San Francisco continues to be a tale of two cities when it comes to real estate. Single-family homes remain in demand, while condos and lofts remain less appealing in the eyes of buyers, at least for now. If you see headlines that tell you home prices in San Francisco are declining, keep in mind that’s only in reference to condos and lofts.
In September, for example, the median price for a single-family home was $1,665,000, up 8.8 percent over last year. The median price for a condo or loft during the same period was $1,205,000, down 9.1 percent from last year. When you compare these figures to one another, there’s a big difference in their trajectories.
The real estate company Compass in San Francisco put it this way in a recent report: “The inventory of condo listings on the market has been soaring, and price reductions are heavily concentrated in the condo market. Hundreds are still selling each month and that number has been rebounding in the last couple months — but increases in supply continue to outpace demand. Within the condo market, the high-rise segment appears to be the weakest, almost certainly due to pandemic-related reasons.”
IS THE MARKET SHAKY?
So perhaps because you mostly hear about faltering prices, you’re beginning to think that the city’s real estate market is a bit shaky. And then in mid-October the Chronicle published a report quoting a Realtor.com survey that San Francisco rent prices have plunged as much as 31 percent — the steepest decline in the United States.

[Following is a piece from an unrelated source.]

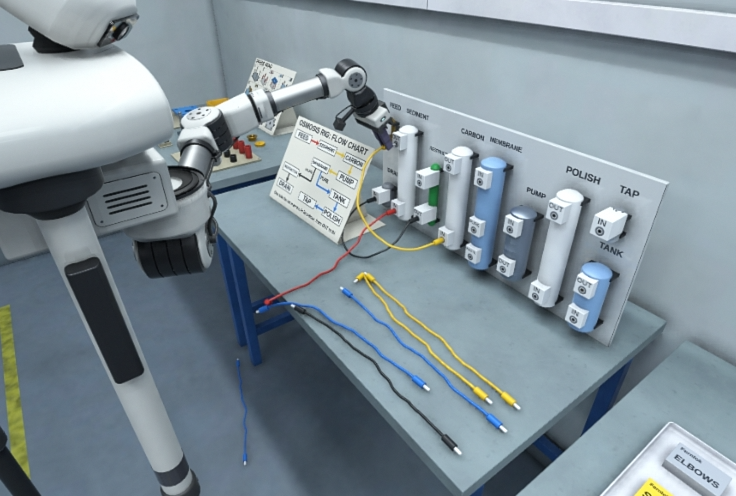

Does this mean the city’s real estate market is toast? Not according to Barbara Stein Friedman with Corcoran Global Living, with whom I talked recently. “The new corporate shift in thinking that enables people to ‘work from home’ has certainly brought change to the San Francisco real estate market. Some folks are leaving the city for other more affordable locales. This has clearly affected the rental market.

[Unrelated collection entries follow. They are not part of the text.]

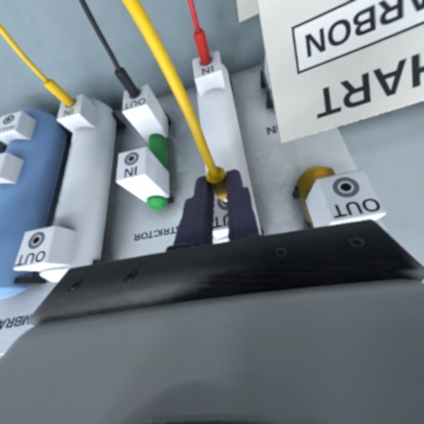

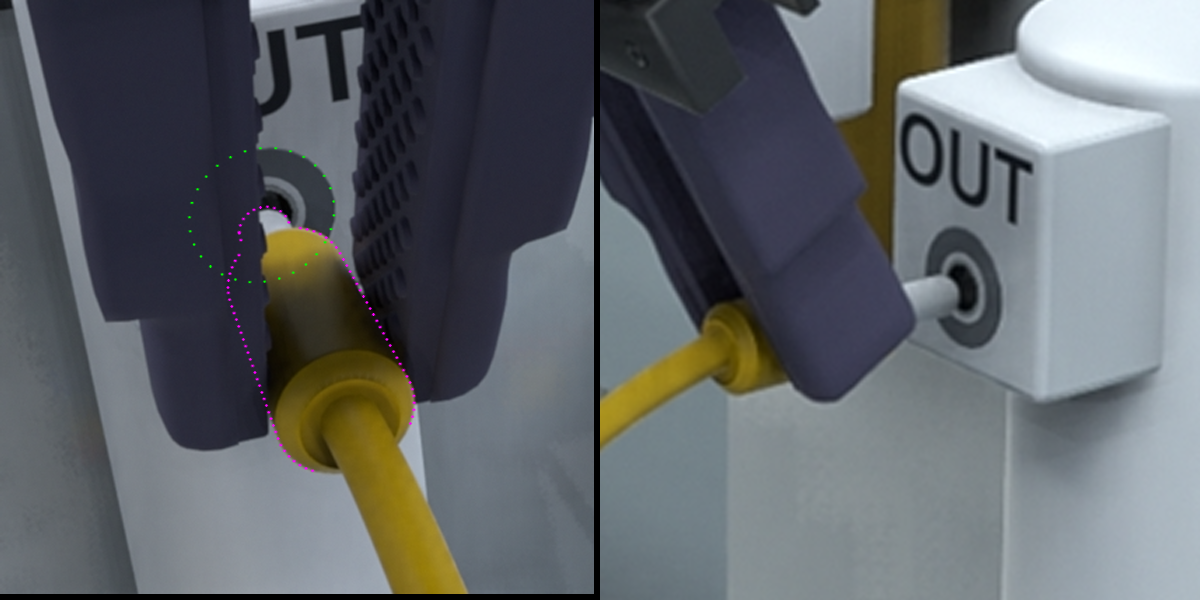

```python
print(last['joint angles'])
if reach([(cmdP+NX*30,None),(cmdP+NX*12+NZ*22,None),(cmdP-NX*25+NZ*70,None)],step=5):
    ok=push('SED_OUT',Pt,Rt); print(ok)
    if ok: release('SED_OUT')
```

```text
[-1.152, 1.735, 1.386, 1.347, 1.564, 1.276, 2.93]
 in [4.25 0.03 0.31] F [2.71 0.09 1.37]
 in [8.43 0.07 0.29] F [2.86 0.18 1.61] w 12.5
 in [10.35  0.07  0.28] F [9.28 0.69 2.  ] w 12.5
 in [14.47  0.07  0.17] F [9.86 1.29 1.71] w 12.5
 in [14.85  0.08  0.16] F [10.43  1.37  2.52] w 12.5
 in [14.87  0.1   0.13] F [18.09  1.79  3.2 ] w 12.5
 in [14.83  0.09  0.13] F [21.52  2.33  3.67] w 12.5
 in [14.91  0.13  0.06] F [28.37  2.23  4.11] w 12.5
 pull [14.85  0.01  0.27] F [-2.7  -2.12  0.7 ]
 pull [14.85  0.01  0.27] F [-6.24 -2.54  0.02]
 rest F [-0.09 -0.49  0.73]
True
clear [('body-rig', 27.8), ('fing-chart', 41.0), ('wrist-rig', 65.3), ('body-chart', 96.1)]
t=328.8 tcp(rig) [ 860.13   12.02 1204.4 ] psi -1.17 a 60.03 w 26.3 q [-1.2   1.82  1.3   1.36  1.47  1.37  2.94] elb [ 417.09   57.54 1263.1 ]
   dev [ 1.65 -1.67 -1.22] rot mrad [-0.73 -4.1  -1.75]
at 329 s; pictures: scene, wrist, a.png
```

“But it also means that those who work in Silicon Valley can live in San Francisco and not have the daily long commute,” she added. “All in all, San Francisco continues to offer a wonderful lifestyle, and its real estate is an excellent and highly desirable asset.”

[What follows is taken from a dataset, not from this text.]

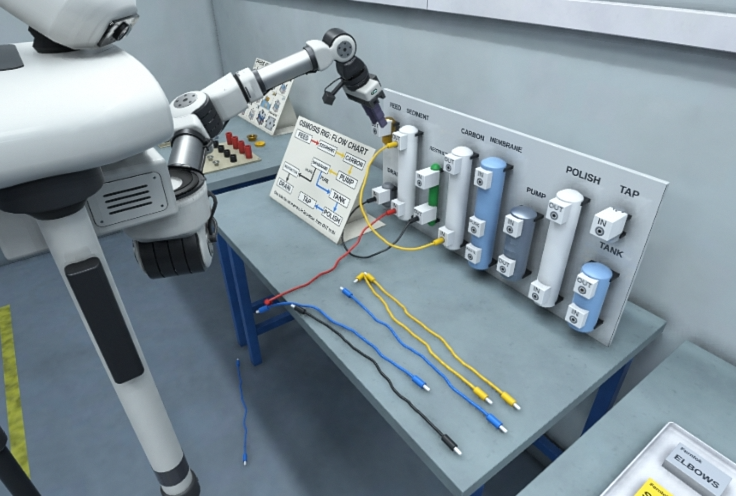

Friedman said she expected that October would be a very active month for real estate. There are still a lot of buyers who are looking at today’s market as an opportunity to purchase a home.
Volume of Sales
For the first time in years, buyers feel that they have an expanded selection of properties from which to choose. According to Friedman, they are able to submit offers with contingencies, and, in many cases, they are able to negotiate the purchase price. For nearly a decade prior to the pandemic, San Francisco had been a strong seller’s market. Today things are vastly different.
While it is true there were a lot of listings on the market in September, there were also a lot of sales. In fact, 233 single-family homes were sold in September, up 83.5 percent over the previous year. During that same month, 271 condos or lofts were sold, up 58.5 percent over 2019. The market is doing very well, thank you.
Historic low interest rates are contributing to this surge in sales. Banks, lenders, and appraisers are all working very hard as they put together purchase and refinancing loans because of this enormous demand. Fortunately for buyers, purchase loans take priority over refinancing loans.
CHANGES IN THE MARKET
All of this said, you are still going to hear about massive shifts taking place in high-density, low-affordability markets — specifically New York and San Francisco.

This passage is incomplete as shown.